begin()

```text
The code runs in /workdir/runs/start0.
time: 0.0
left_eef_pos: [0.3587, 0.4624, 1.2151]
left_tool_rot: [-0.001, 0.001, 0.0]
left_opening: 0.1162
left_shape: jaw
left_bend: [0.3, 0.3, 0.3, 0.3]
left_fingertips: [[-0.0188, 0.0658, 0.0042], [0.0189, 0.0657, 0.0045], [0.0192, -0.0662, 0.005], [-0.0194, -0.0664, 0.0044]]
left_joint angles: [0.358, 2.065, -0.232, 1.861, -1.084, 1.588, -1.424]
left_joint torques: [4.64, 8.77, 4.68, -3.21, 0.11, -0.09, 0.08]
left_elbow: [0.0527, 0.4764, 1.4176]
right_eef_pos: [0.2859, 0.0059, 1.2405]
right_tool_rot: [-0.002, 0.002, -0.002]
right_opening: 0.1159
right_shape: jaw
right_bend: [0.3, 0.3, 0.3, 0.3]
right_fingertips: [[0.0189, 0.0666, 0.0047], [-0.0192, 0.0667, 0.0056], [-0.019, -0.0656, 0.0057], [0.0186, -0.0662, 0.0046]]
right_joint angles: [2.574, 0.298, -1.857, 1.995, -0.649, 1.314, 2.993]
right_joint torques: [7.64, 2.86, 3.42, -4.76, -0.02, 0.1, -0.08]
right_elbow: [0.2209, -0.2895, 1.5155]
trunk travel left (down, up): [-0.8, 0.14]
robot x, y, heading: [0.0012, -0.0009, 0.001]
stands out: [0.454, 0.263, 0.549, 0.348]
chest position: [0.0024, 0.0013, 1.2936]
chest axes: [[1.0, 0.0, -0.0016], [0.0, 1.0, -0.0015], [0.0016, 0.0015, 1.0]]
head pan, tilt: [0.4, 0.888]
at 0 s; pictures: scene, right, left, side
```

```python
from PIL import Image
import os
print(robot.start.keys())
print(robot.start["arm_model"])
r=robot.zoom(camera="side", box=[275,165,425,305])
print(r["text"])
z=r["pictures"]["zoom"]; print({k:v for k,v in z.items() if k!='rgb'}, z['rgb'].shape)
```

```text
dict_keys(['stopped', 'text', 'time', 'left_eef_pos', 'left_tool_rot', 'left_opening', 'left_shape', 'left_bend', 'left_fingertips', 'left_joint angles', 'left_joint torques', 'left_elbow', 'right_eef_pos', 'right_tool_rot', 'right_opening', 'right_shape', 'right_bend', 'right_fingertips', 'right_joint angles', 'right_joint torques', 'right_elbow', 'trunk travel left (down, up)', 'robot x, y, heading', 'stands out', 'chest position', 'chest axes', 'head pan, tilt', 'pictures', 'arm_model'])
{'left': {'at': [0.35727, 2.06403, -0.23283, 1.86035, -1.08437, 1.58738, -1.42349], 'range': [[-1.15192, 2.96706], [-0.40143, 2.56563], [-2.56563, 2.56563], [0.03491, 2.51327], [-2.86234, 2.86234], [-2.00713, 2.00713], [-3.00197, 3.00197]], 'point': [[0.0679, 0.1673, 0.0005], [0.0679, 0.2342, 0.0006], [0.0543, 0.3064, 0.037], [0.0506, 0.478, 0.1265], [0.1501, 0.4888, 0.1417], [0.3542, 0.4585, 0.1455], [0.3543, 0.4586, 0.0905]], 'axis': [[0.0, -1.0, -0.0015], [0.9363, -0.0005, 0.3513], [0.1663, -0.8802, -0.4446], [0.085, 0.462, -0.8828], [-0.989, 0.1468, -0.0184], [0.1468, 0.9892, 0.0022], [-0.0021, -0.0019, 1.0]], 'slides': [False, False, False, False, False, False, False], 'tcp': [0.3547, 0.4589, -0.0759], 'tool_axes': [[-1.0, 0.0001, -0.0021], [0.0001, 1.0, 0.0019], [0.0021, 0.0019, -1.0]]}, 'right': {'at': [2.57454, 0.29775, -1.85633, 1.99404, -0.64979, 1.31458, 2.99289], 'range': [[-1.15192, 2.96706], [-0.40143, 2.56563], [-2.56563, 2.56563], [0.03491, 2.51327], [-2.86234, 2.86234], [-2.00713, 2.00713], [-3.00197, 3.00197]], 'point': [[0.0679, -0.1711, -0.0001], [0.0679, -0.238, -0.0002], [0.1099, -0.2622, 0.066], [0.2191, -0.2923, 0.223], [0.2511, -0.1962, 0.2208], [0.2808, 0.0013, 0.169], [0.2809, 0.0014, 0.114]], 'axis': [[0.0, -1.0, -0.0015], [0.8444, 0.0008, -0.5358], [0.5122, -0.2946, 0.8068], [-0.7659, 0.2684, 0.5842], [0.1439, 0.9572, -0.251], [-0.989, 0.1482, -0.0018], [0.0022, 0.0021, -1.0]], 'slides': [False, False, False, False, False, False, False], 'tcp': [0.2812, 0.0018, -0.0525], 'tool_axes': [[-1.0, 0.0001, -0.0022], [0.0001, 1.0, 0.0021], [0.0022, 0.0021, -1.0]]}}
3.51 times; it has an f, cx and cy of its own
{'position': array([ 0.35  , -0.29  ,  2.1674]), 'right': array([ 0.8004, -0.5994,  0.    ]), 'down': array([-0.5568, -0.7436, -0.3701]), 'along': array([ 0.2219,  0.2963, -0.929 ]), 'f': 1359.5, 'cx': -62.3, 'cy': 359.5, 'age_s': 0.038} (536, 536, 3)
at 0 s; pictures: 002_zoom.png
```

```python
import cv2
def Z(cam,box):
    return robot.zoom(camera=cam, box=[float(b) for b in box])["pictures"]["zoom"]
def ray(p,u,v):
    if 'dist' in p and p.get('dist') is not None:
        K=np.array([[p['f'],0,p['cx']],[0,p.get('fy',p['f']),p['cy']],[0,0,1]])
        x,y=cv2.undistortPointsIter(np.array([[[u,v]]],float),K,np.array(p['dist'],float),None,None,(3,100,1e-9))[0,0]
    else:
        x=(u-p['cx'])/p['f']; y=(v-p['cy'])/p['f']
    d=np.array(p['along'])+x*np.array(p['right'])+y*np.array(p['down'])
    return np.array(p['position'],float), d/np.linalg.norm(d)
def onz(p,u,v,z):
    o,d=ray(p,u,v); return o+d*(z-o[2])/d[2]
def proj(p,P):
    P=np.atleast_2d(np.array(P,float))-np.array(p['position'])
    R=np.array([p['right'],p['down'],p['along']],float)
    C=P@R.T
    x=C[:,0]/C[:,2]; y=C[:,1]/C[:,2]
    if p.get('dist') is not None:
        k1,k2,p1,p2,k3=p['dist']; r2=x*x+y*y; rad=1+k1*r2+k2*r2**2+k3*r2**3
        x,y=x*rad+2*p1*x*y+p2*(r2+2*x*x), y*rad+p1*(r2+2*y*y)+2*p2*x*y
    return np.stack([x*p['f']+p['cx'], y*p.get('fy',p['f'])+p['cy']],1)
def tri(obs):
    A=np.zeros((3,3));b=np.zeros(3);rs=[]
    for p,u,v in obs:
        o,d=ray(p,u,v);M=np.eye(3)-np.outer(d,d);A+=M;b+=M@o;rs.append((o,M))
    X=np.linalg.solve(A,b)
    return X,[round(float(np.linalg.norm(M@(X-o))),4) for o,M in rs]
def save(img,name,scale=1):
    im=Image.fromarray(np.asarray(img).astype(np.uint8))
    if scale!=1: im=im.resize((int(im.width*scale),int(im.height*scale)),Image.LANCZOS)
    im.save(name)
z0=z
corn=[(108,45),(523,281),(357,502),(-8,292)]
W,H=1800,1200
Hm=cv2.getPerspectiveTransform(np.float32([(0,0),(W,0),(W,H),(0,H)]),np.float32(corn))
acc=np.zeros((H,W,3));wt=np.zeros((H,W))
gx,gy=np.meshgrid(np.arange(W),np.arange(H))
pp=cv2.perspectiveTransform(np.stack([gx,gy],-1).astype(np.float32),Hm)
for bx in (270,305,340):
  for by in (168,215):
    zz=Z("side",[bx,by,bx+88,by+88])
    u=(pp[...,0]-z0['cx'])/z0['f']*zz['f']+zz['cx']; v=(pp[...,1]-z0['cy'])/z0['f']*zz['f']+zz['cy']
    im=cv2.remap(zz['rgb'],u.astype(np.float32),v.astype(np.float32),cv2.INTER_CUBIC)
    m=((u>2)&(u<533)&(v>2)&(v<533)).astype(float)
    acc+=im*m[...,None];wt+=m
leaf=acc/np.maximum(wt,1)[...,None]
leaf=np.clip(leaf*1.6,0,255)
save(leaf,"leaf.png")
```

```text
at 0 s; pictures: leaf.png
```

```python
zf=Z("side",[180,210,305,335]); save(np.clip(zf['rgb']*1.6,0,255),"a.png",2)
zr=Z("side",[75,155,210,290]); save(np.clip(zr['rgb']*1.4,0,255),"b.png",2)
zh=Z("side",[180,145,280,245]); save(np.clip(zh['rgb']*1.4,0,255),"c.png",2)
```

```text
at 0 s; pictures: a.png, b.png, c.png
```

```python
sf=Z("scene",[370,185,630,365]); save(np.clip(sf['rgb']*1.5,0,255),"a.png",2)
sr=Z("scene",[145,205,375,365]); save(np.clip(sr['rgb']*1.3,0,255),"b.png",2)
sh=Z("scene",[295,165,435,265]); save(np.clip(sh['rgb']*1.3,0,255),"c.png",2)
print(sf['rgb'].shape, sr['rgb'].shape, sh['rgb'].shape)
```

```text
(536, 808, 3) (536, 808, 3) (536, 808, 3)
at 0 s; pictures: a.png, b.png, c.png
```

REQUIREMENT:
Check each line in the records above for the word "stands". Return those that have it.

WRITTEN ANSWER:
stands out: [0.454, 0.263, 0.549, 0.348]
dict_keys(['stopped', 'text', 'time', 'left_eef_pos', 'left_tool_rot', 'left_opening', 'left_shape', 'left_bend', 'left_fingertips', 'left_joint angles', 'left_joint torques', 'left_elbow', 'right_eef_pos', 'right_tool_rot', 'right_opening', 'right_shape', 'right_bend', 'right_fingertips', 'right_joint angles', 'right_joint torques', 'right_elbow', 'trunk travel left (down, up)', 'robot x, y, heading', 'stands out', 'chest position', 'chest axes', 'head pan, tilt', 'pictures', 'arm_model'])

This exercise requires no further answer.